Projection de « Cutter's Way, (La Blessure) » d' Ivan Passer (1981, 1h49) en présence d'Hélène Delprat
"Deux (anti-)héros shakespeariens, Cutter et Bone, luttent pour qu’éclate la vérité sur les crimes sexuels d’un magnat du pétrole dans une petite ville. Le corps estropié du vétéran Cutter, sa chair marquée et ses mots d’esprit tranchants réclament haut et fort que s’exécute la justice, celle des vaincus et des bouffons, dans l’ordre du fascisme planétaire et du capitalisme véreux. La petite ville devient un monde où circulent les images survivantes du rêve américain en ruine et de la déportation, un western terminal où la vengeance est la seule justice qui reste. On y voit rejoué tout le siècle, tragédie et farce où éclate le rire des victimes venu d’une Europe contagieuse pour inquiéter le large sourire californien.

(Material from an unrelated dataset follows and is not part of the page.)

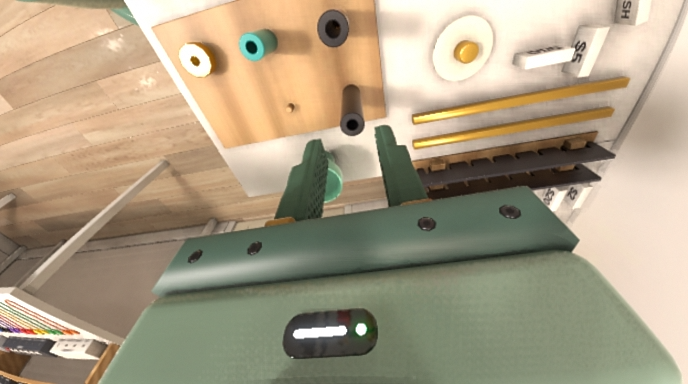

Cette trame allégorique, d’une enquête qui vaut pour l’histoire, d’un récit qui vaut pour le monde, accueille le spectateur dans ses mailles pour mieux le garder auprès des personnages, au plus près des éclats qui font et défont leurs vies. C’est la tendresse infinie du film, qui nous fait séjourner parmi les solitudes sans remède du mélancolique Bone (Jeff Bridges, acteur qui est presque à lui tout seul incarne le délire du cinéma américain des années 80), du bouffon grandiose Cutter (John Heard) et de sa femme Mo (Lisa Eichhorn), dont le regard s’anime à chaque instant d’une joie possible, diluée dans l’alcool triste.
Leur alliance fragile, le couperet de leurs bons mots agressifs, cette puissance vitale dérisoire face à la machine du récit et du monde qui les mène à leur fin, c’est ce qui emporte le film plus loin que son siècle reflété et qui le fait irradier d’un bonheur sombre. C’est peut-être qu’ici la vraie justice s’accomplit quand, en dernière instance, la tendresse l’emporte sur l’allégorie. "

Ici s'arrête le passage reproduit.